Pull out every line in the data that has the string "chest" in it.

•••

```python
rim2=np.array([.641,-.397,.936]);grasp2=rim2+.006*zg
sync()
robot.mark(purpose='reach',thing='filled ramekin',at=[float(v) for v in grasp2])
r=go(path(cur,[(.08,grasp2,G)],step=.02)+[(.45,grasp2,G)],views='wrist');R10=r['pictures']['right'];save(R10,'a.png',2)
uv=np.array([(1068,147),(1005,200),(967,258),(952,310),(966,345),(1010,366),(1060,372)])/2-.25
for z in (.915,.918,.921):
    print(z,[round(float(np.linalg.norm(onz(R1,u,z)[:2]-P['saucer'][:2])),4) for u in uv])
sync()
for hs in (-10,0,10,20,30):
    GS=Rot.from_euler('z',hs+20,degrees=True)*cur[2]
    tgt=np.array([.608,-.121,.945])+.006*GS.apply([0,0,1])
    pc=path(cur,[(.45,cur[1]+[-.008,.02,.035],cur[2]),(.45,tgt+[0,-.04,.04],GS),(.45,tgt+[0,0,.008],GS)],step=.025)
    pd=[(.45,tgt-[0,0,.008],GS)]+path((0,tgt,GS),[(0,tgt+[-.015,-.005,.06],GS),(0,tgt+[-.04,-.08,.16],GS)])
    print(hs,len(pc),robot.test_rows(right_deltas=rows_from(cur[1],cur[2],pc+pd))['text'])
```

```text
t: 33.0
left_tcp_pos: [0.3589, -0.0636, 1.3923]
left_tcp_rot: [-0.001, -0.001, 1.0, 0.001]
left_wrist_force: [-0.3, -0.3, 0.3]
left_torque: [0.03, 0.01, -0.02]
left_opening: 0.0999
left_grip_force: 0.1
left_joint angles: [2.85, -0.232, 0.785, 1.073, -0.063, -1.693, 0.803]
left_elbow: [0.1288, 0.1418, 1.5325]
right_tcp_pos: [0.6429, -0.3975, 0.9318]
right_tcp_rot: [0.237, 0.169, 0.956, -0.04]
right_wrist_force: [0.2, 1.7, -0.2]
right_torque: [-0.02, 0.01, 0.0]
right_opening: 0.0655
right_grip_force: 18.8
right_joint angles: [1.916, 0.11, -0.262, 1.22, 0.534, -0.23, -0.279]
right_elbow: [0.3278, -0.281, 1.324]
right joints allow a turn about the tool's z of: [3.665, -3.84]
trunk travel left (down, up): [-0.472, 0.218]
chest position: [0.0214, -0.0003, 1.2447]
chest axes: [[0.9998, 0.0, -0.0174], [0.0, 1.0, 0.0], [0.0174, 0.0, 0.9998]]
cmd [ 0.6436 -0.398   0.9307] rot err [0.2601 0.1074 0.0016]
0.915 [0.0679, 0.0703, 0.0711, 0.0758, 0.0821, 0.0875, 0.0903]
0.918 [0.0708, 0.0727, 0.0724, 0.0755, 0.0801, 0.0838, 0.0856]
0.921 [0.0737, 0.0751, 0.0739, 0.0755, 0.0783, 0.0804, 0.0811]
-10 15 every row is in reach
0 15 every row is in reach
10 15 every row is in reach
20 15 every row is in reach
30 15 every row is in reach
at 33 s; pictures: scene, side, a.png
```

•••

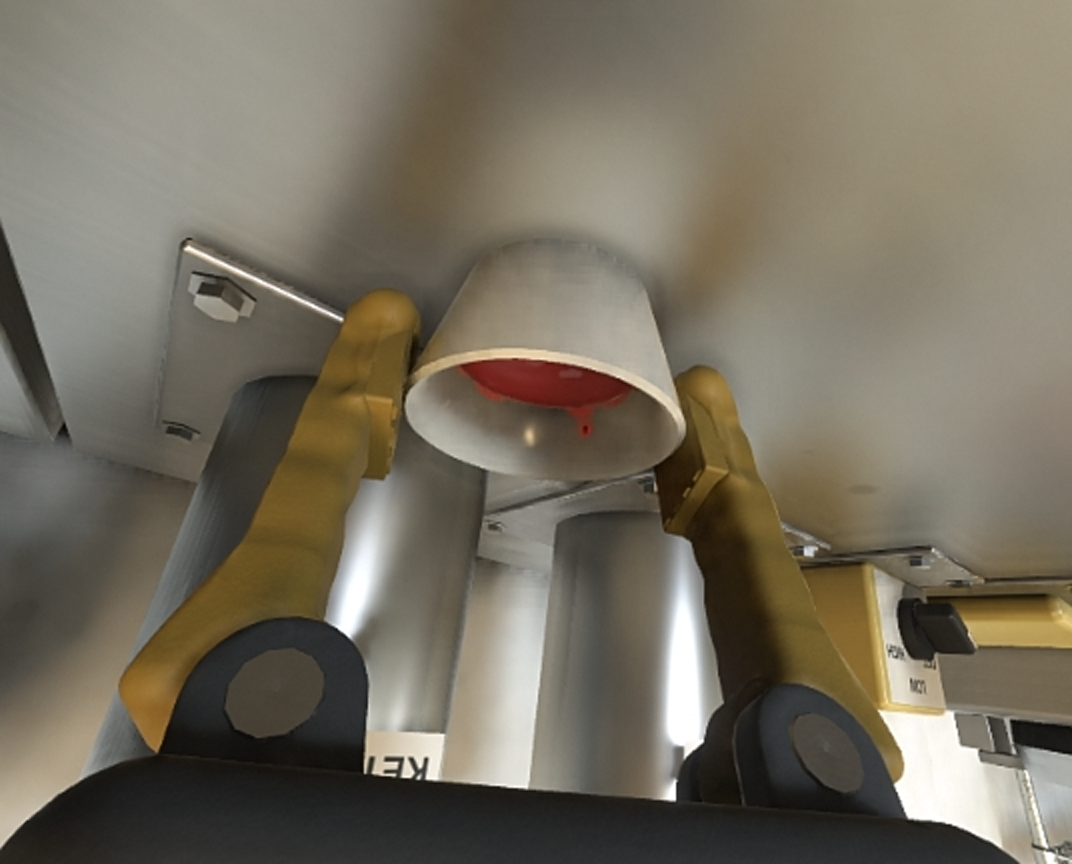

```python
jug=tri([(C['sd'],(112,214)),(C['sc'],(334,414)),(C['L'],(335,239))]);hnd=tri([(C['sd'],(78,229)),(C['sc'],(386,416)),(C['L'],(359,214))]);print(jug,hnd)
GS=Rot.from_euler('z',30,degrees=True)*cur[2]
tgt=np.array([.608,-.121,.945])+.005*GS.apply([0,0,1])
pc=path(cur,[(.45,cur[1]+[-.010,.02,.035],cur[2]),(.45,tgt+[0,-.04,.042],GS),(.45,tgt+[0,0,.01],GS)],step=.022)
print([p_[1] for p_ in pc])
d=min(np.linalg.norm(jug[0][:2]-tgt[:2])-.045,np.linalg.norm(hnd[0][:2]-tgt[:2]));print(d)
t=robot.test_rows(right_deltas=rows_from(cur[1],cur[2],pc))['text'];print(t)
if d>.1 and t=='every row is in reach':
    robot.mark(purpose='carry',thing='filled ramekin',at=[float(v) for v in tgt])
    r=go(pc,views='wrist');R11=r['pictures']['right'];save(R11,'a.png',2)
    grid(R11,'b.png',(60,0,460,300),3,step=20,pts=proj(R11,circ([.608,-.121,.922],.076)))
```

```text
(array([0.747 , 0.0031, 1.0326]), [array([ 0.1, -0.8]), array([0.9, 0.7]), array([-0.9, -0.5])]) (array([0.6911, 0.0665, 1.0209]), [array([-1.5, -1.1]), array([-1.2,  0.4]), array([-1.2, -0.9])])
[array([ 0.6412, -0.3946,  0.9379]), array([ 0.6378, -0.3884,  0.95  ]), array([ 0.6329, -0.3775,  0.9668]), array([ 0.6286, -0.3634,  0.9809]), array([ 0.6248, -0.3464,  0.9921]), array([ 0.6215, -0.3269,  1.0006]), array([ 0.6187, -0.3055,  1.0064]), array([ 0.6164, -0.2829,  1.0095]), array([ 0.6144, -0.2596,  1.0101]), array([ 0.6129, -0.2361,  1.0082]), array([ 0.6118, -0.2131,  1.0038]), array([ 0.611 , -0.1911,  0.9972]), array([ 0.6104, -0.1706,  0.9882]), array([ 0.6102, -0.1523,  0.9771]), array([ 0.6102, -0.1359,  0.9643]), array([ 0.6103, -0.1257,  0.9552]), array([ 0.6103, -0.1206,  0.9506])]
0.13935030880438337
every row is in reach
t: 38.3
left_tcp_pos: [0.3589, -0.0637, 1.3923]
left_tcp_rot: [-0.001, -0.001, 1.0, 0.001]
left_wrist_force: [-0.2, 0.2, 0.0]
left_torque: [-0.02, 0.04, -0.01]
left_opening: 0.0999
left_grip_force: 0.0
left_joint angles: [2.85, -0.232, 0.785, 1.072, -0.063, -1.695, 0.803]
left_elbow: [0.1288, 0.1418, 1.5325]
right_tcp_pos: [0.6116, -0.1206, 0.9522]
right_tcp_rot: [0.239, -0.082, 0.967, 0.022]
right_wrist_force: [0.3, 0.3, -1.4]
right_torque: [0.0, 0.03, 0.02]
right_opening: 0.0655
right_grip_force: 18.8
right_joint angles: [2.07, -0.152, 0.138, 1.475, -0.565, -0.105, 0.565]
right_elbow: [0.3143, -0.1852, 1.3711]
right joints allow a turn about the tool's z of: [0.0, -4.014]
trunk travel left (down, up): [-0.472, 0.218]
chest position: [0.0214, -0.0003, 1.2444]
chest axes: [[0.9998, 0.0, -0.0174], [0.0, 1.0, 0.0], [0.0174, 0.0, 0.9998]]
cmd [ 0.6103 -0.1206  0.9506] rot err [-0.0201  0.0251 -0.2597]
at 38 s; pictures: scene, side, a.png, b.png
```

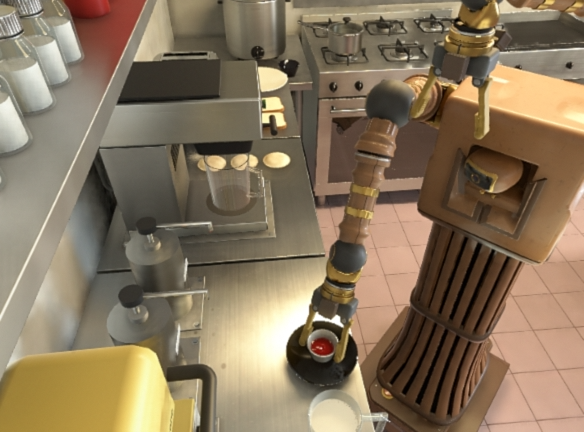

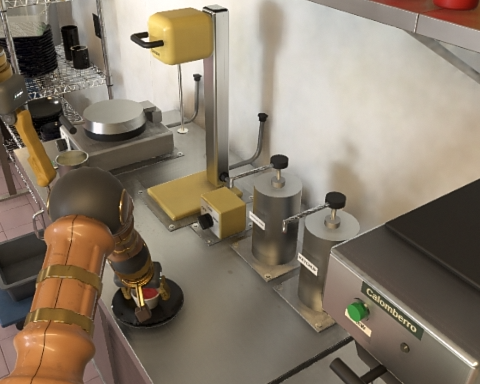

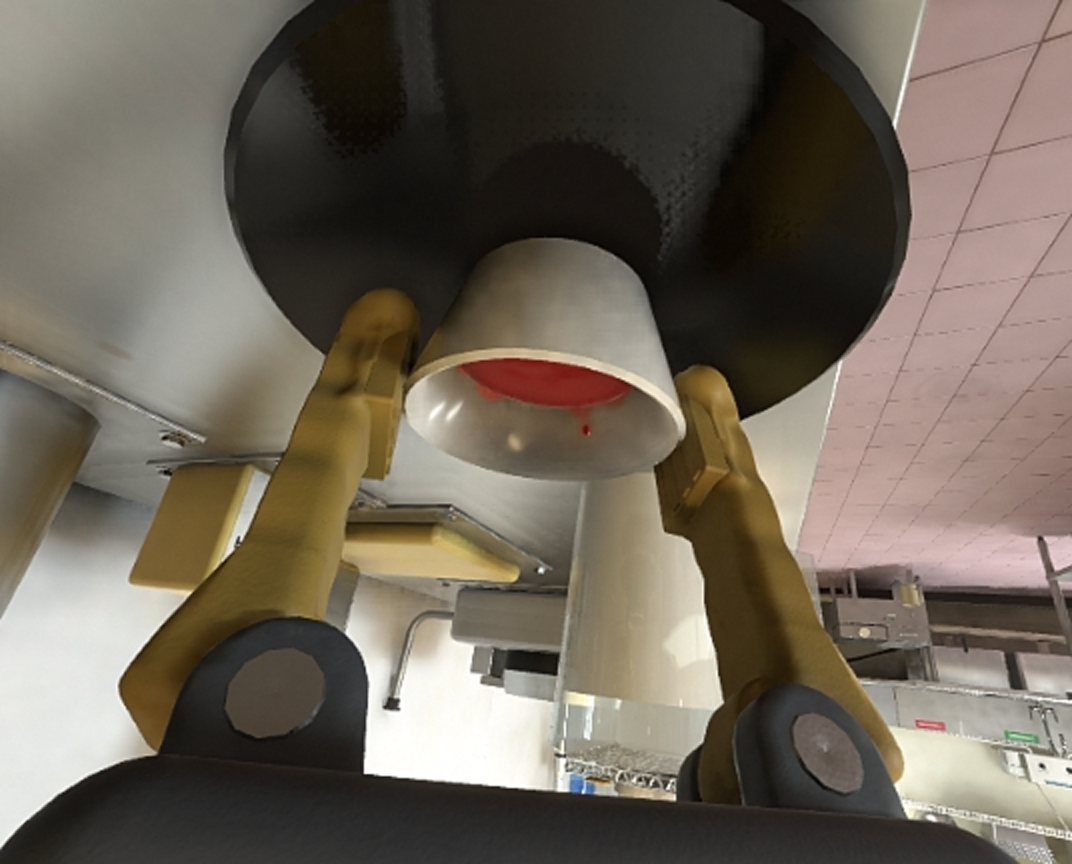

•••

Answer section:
chest position: [0.0214, -0.0003, 1.2447]
chest axes: [[0.9998, 0.0, -0.0174], [0.0, 1.0, 0.0], [0.0174, 0.0, 0.9998]]
chest position: [0.0214, -0.0003, 1.2444]
chest axes: [[0.9998, 0.0, -0.0174], [0.0, 1.0, 0.0], [0.0174, 0.0, 0.9998]]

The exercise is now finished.